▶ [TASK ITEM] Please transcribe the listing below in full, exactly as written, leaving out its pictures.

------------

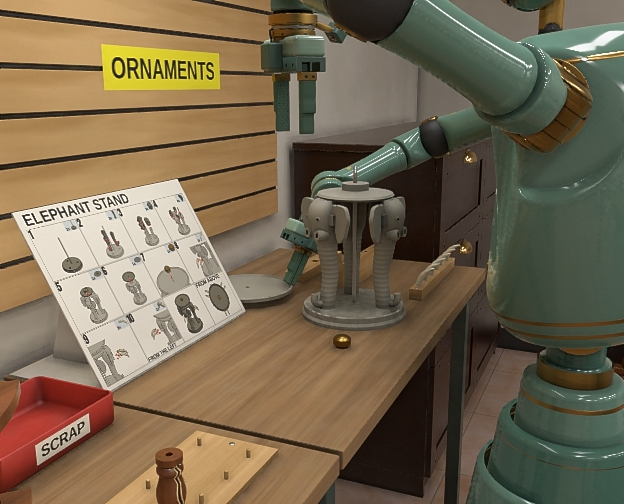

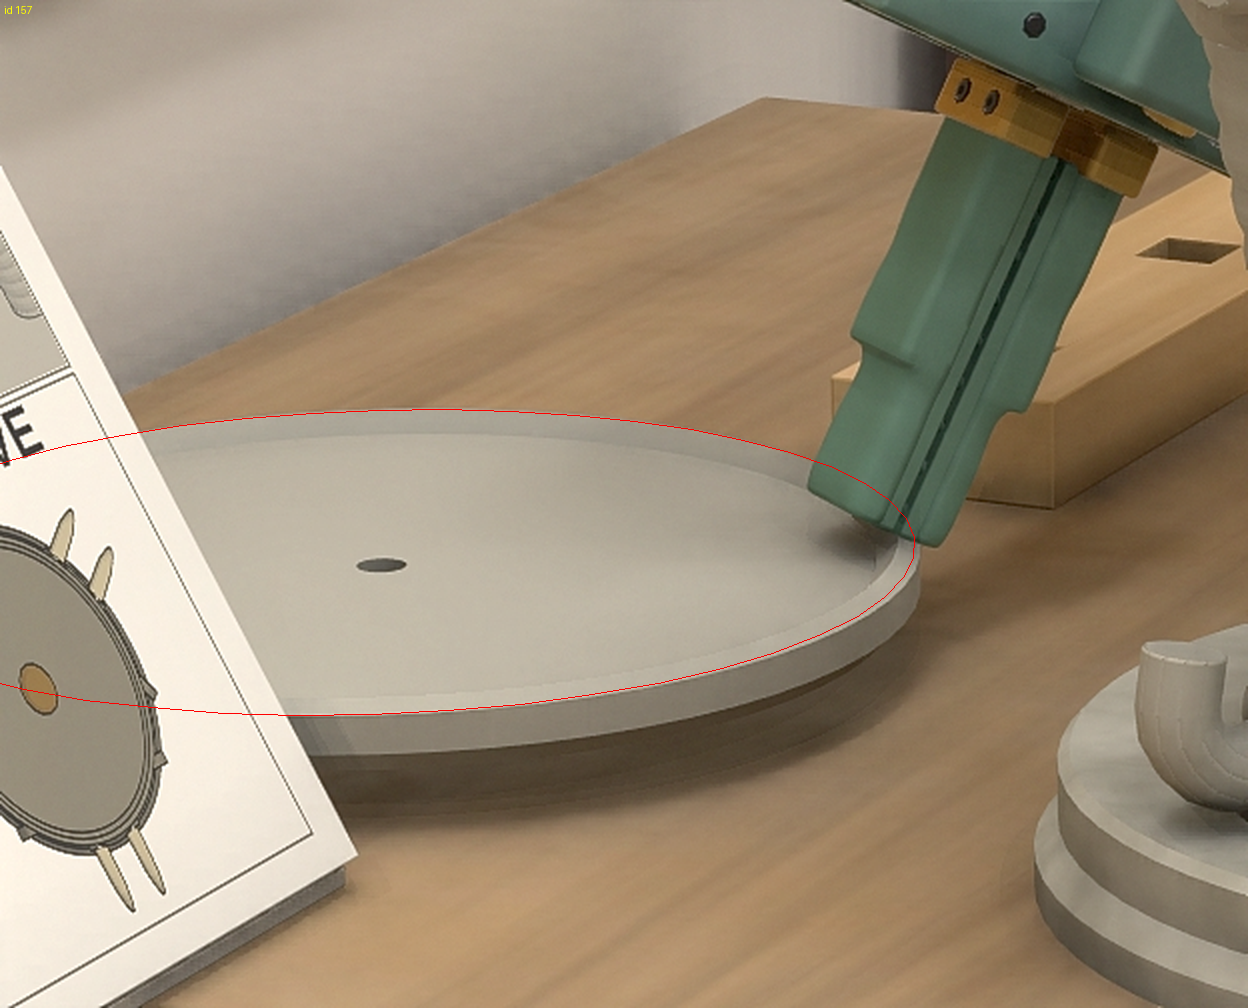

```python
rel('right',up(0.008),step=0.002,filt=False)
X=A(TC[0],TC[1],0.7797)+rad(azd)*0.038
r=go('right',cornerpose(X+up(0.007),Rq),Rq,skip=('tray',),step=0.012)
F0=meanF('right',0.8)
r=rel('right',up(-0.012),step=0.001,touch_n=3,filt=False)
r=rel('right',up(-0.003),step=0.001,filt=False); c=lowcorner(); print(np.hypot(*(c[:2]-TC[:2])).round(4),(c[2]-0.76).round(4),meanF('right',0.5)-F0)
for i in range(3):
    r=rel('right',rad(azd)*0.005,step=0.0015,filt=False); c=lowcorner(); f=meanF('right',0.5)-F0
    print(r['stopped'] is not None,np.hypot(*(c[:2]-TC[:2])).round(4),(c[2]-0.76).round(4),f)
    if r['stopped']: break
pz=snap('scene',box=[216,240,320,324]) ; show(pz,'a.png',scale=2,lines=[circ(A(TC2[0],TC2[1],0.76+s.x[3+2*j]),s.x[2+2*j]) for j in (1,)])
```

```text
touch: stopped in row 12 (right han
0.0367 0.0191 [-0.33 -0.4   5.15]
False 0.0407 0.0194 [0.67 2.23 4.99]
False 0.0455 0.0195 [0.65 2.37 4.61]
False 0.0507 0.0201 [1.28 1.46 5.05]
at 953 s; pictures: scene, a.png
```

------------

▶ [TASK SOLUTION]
```python
rel('right',up(0.008),step=0.002,filt=False)
X=A(TC[0],TC[1],0.7797)+rad(azd)*0.038
r=go('right',cornerpose(X+up(0.007),Rq),Rq,skip=('tray',),step=0.012)
F0=meanF('right',0.8)
r=rel('right',up(-0.012),step=0.001,touch_n=3,filt=False)
r=rel('right',up(-0.003),step=0.001,filt=False); c=lowcorner(); print(np.hypot(*(c[:2]-TC[:2])).round(4),(c[2]-0.76).round(4),meanF('right',0.5)-F0)
for i in range(3):
    r=rel('right',rad(azd)*0.005,step=0.0015,filt=False); c=lowcorner(); f=meanF('right',0.5)-F0
    print(r['stopped'] is not None,np.hypot(*(c[:2]-TC[:2])).round(4),(c[2]-0.76).round(4),f)
    if r['stopped']: break
pz=snap('scene',box=[216,240,320,324]) ; show(pz,'a.png',scale=2,lines=[circ(A(TC2[0],TC2[1],0.76+s.x[3+2*j]),s.x[2+2*j]) for j in (1,)])
```

```text
touch: stopped in row 12 (right han
0.0367 0.0191 [-0.33 -0.4   5.15]
False 0.0407 0.0194 [0.67 2.23 4.99]
False 0.0455 0.0195 [0.65 2.37 4.61]
False 0.0507 0.0201 [1.28 1.46 5.05]
at 953 s; pictures: scene, a.png
```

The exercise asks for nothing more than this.